Судя по немногословным указаниям лечащего врача. Фариду, по-моему, хирургия вообще не угрожает. Язвы ножом не лечат.
Ходить парню трудно, но он делает вид, что все это чепуха, недостойная настоящего мужчины! Когда Гену вызывают на перевязки или в ординаторскую, или он захочет в туалет, Фарид внешне легко с неизменной улыбкой на пухлых розовых губах поднимает безногого, переносит на каталку и торжественно везет по коридорному «проспекту».
Еще и шутит при этом:
— Персональный дядька у тебя! Как у царевича-королевича, да?
А в глазах, спрятанная за напускным весельем, колышется боль…
— Нельзя же ему поднимать тяжести? — однажды возмутился я, когда Фарид повез Гену в туалет. — Где сестры, санитарки?
Алексей Федорович по обыкновению презрительно плюнул мимо специально подставленной плевательницы.
— Наивен ты, батя, не по возрасту. Будто ощипанный петух, мечтающий закукарекать… Сколь платят санитаркам, ведомо?… То-то и оно. Выносить утки и судна с дерьмом, возить калек-идиотов туда-сюда, высаживать, с унитаза снимать — кому хочется задарма?
Предположим, я наивен. Сам знаю — живу старыми обычаями, заполненными человеколюбием и презрением к деньгам… Но Гена — представитель нового поколения, культурный человек — он-то должен понимать несуразность такого положения! Почему не протестует, не требует от администрации больницы предоставления инвалиду положенных по закону услуг?

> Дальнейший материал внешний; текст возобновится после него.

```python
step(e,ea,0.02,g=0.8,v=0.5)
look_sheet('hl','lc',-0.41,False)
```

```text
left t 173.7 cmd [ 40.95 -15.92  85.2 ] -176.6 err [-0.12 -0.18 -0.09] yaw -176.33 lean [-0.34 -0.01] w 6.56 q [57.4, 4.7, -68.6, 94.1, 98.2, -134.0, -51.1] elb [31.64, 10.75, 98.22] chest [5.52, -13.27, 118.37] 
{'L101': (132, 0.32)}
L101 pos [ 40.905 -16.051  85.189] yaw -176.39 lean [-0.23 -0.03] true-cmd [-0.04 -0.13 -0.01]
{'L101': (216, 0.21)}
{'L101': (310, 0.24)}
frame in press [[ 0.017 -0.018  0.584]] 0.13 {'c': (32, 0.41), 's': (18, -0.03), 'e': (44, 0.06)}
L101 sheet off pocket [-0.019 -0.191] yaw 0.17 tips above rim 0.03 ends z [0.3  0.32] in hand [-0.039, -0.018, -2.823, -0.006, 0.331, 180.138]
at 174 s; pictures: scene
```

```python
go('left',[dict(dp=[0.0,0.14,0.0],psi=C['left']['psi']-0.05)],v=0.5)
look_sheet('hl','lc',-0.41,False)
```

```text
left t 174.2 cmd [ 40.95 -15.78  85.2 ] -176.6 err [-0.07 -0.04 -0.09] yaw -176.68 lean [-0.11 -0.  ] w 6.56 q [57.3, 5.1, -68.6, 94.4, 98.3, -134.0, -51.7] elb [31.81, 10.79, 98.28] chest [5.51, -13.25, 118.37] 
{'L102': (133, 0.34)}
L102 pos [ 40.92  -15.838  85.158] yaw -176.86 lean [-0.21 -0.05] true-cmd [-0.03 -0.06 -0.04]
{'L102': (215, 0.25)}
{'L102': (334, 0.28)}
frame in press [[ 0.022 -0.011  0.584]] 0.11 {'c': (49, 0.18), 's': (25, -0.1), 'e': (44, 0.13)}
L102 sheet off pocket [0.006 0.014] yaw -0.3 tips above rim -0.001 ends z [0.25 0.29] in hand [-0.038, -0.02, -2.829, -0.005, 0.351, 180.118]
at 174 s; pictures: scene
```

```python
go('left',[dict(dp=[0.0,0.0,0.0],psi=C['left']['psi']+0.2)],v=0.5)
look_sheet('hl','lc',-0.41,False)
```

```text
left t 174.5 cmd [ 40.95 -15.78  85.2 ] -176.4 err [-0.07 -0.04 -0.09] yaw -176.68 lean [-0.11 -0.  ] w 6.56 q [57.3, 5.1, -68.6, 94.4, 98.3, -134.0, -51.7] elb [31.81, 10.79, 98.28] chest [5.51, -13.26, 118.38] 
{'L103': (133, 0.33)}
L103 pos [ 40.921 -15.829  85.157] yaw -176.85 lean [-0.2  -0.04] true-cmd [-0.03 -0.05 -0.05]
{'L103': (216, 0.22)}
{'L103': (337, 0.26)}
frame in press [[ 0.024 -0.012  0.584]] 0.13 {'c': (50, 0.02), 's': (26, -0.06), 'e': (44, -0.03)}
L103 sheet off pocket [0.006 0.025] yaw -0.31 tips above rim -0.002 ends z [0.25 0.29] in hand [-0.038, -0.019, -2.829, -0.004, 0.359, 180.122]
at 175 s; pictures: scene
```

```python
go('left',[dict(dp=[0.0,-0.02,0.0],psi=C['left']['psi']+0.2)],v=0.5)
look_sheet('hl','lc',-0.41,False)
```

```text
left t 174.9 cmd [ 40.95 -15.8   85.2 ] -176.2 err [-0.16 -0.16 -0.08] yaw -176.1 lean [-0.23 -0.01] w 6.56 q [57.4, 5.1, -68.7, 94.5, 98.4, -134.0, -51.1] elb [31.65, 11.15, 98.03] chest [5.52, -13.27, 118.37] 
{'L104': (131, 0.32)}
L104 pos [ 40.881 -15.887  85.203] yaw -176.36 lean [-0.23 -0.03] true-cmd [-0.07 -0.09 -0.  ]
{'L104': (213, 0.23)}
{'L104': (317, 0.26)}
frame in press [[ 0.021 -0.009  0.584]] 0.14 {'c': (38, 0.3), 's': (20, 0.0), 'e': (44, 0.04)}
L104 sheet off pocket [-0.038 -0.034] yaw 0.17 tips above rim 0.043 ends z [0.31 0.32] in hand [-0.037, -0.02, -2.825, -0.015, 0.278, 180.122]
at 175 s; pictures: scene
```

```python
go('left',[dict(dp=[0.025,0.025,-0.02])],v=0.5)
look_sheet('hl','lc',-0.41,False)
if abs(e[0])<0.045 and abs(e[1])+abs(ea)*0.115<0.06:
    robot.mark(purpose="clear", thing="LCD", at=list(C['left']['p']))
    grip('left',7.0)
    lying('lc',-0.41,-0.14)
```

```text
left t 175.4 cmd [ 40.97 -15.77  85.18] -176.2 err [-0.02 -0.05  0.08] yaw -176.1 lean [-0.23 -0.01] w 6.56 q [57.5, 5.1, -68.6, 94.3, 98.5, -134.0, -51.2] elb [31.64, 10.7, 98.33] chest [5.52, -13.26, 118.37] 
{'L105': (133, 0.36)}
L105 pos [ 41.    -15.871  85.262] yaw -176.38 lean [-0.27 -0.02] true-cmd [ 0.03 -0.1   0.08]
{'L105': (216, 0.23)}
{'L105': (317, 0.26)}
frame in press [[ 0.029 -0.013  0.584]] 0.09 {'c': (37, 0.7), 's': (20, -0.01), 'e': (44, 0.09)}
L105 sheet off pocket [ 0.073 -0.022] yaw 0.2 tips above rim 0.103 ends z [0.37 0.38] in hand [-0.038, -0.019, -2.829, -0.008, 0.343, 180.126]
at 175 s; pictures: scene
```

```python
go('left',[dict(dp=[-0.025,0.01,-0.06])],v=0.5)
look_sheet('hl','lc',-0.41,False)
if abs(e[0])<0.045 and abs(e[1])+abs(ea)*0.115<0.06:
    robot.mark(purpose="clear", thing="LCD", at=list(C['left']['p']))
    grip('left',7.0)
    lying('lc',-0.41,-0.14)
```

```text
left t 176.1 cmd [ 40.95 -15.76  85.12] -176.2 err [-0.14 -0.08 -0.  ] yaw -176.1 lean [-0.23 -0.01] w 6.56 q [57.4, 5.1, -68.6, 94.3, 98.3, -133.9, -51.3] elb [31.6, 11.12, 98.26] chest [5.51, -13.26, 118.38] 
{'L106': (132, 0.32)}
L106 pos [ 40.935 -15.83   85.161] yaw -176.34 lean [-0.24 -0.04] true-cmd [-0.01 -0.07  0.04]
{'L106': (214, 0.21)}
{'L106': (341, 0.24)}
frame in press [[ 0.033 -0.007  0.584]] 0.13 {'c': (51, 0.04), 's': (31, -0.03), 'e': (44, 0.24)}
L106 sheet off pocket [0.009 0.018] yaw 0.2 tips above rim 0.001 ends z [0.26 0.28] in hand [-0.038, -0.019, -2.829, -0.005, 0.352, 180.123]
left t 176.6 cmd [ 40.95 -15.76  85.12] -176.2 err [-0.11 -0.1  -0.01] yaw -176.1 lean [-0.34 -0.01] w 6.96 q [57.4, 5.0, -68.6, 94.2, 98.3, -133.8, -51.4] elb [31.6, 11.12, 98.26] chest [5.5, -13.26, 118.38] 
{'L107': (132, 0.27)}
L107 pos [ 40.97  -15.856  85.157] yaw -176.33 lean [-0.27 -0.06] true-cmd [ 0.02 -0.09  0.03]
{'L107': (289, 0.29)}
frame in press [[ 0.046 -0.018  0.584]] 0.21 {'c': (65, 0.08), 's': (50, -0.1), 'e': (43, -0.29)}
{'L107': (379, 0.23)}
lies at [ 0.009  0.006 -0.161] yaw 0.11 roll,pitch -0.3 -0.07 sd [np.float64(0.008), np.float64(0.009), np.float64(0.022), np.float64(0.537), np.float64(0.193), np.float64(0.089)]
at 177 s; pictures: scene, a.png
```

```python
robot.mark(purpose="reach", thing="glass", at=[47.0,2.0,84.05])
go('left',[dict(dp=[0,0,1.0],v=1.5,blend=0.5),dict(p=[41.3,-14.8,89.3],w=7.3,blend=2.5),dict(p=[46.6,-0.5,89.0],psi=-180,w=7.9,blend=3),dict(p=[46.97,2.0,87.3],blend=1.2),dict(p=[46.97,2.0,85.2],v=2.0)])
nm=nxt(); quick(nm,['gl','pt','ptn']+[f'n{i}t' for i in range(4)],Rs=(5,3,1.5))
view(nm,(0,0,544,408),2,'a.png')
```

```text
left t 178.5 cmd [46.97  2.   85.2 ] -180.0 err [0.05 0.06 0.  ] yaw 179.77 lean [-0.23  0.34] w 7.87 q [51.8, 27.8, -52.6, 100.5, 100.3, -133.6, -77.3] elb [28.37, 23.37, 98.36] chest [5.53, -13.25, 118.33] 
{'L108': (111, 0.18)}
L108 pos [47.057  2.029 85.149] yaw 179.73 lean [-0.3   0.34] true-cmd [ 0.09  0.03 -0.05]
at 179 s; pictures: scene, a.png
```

Слава Богу, бухгалтер не слышит моего возмущения, не фыркает презрительно. У любого человека имеется самолюбие — у одного больше, у другого меньше. Наживать болезненные синяки на своём, не собираюсь.
Кроме того, по сердцу больно царапнула фраза о калеках — идиотах. Надо бы промолчать, дать возможность куряке выговориться до конца. Не стерпел.